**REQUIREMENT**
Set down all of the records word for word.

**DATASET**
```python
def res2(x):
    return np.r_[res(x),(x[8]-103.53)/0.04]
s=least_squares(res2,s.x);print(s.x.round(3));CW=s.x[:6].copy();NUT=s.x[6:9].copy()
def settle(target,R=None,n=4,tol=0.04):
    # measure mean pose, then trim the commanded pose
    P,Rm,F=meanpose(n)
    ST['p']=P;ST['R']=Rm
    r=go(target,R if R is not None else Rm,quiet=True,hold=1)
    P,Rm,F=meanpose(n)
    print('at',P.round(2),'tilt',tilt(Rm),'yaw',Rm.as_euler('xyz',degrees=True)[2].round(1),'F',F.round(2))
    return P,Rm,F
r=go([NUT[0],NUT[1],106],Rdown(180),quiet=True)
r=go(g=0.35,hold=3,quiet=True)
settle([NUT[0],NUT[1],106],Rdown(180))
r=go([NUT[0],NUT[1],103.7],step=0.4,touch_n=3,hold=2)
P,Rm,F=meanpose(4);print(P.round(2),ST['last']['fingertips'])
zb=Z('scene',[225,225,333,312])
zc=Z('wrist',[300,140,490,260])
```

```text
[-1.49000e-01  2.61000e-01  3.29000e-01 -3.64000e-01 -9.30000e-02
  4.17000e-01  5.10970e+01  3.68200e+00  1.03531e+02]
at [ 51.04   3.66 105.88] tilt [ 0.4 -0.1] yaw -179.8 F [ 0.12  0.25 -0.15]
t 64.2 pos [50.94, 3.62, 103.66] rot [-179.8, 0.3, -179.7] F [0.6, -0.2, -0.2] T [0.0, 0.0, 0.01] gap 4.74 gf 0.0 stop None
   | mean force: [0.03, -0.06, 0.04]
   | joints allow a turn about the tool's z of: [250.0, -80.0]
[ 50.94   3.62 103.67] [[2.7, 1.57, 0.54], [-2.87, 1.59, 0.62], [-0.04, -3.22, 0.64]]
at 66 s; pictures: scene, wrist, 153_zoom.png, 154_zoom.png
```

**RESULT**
```python
def res2(x):
    return np.r_[res(x),(x[8]-103.53)/0.04]
s=least_squares(res2,s.x);print(s.x.round(3));CW=s.x[:6].copy();NUT=s.x[6:9].copy()
def settle(target,R=None,n=4,tol=0.04):
    # measure mean pose, then trim the commanded pose
    P,Rm,F=meanpose(n)
    ST['p']=P;ST['R']=Rm
    r=go(target,R if R is not None else Rm,quiet=True,hold=1)
    P,Rm,F=meanpose(n)
    print('at',P.round(2),'tilt',tilt(Rm),'yaw',Rm.as_euler('xyz',degrees=True)[2].round(1),'F',F.round(2))
    return P,Rm,F
r=go([NUT[0],NUT[1],106],Rdown(180),quiet=True)
r=go(g=0.35,hold=3,quiet=True)
settle([NUT[0],NUT[1],106],Rdown(180))
r=go([NUT[0],NUT[1],103.7],step=0.4,touch_n=3,hold=2)
P,Rm,F=meanpose(4);print(P.round(2),ST['last']['fingertips'])
zb=Z('scene',[225,225,333,312])
zc=Z('wrist',[300,140,490,260])
```

```text
[-1.49000e-01  2.61000e-01  3.29000e-01 -3.64000e-01 -9.30000e-02
  4.17000e-01  5.10970e+01  3.68200e+00  1.03531e+02]
at [ 51.04   3.66 105.88] tilt [ 0.4 -0.1] yaw -179.8 F [ 0.12  0.25 -0.15]
t 64.2 pos [50.94, 3.62, 103.66] rot [-179.8, 0.3, -179.7] F [0.6, -0.2, -0.2] T [0.0, 0.0, 0.01] gap 4.74 gf 0.0 stop None
   | mean force: [0.03, -0.06, 0.04]
   | joints allow a turn about the tool's z of: [250.0, -80.0]
[ 50.94   3.62 103.67] [[2.7, 1.57, 0.54], [-2.87, 1.59, 0.62], [-0.04, -3.22, 0.64]]
at 66 s; pictures: scene, wrist, 153_zoom.png, 154_zoom.png
```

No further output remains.